Фильм «Анатомия падения» (2023) раскрывает смысл автофикционной литературы: известная писательница обвиняется в убийстве мужа-неудачника, но чередование подходов и взглядов показывает, что истины в этом деле не существует. Всё относительно, правда изобретается, а слово «факт» начинается на ту же букву, что и «фашист».
Наверное, у фильма есть именно кинематографические достоинства, но интересен он иллюстрацией писательского метода.
Что такое автофикшн? Это биография в условиях постмодерна. Что такое постмодерн? Это когда социальное становится в полной мере релятивистским. Почему эта относительность возможна? Потому что капитал достигает такой степени развития, что подрывает превращённое в товар знание. Теперь оно служит обоснованием любых сочетаний и нахождений, будь то радужный флаг над мечетью Ибн Рушд-Гёте в Берлине или неонацисты, дуреющие от прикормки Зеленского.

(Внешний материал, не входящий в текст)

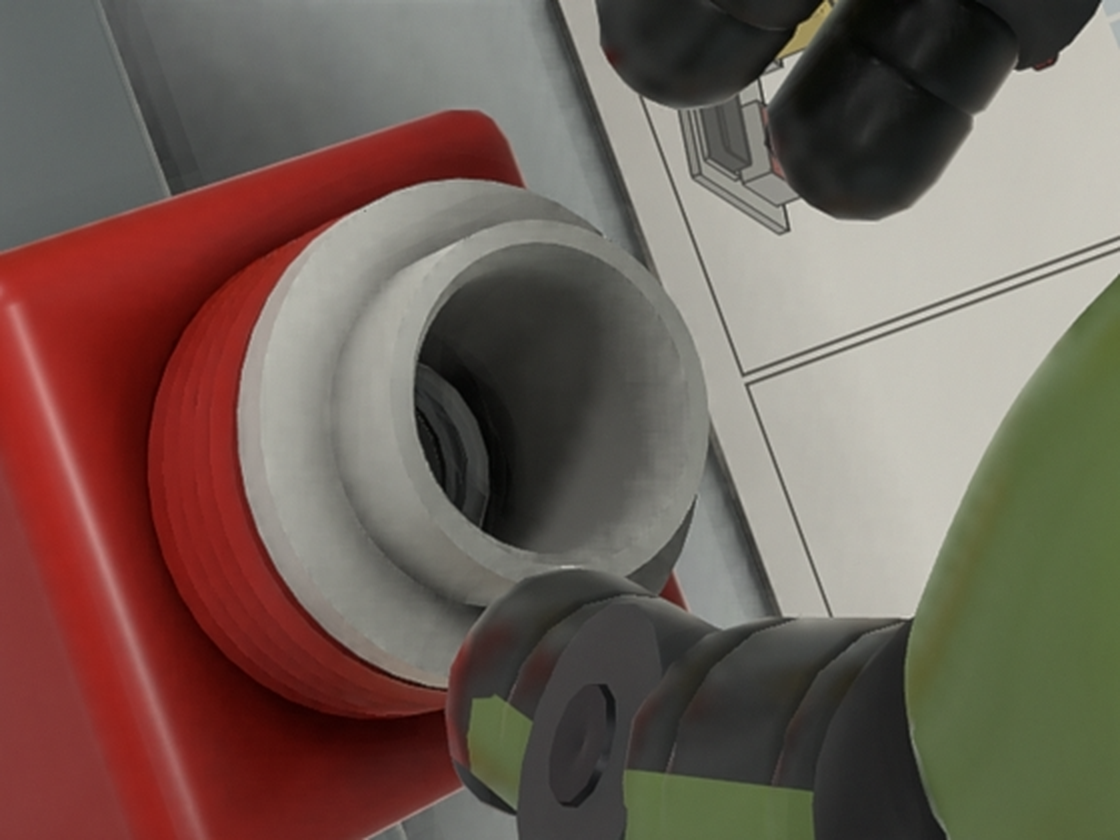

Автофикшн — идеальный жанр позднего капитализма. Он одержим идентичностью, слагая её из крови и класса, но определяет её не как итог, что характерно для модерна, а только процесс. Всегда, до самого конца уточнять себя, отчеркивать ручкой контуры, не вылезать за границы и смотреть, чтобы не нарушали твои. Разве автофикшн обнаруживает идентичность? Он создаёт её в процессе письма: я — это не то, что было, а то, что я пишу. Истина здесь лишь вопрос перформативного соглашения. Договаривайся о своей.
В этом смысле достаточно прочесть всего одну автофикционную книгу, чтобы понять о чём будут все остальные.
Могут ли они быть другими? Разве что на экстремумах. Высказываться о несовпадении памяти и реальности, о произвольности факта, о шорах восприятия — это роскошь нормы, которая может позволить себе подвергнуть правду сомнению. Потенциальные угрозы для такого рассказчика всё равно снимет «Прозак». Но в крайностях автофикшн становится до того безжалостным, что сохранить верность методу практически нереально. Будучи антиисторическим жанром, даже жанром заката, при столкновении с историей он часто отказывается от фрагментирования памяти или от вымысла как защиты, живописуя пережитое вполне связно, забывая о том, что линейное повествование банализирует ужас и не подвергает опыт сомнению. Таково, например, звучание военного украинского автофикшна. Кому какое дело до пьюти-фьют, когда мировой нотариус заверил то, что ты жертва?
Но даже если суметь вытеснить историческое из автофикшна, получается ещё более тяжёлая ситуация: в таком случае придётся снять объективность, понять взгляд другого, пожертвовать своим интересом там, где твой интерес заключался в физическом выживании. Трудно представить, чтобы уцелевший житель Попасной или деревеньки в Латакии попытался бы проникнуться мотивами своих гонителей, допустить, что они тоже правы, а его собственные аргументы спекулятивны. При столкновении с чем-то значимым автофикшн не может воплотить свои сильные стороны. Его не для того замышляли. Это метод для постмодернистских гибридов, которые пытаются разобраться как с ними приключилось такое несчастье.
«Анатомия падения» показывает, насколько архаична европейская смелость и как зашкурены её культурные рубежи. Но чтобы это понимание не превратилось в ещё одну отечественную браваду, необходимо выйти на собственное описание, свой неочинённый метод. Старых средств уже недостаточно. Возможно, всё происходящее преломит в России новый литературный жанр так же, как преломляют хлеб. История и автобиографическое письмо состыкуются иначе, на правах гетерофикшна, а может, сразу инописания.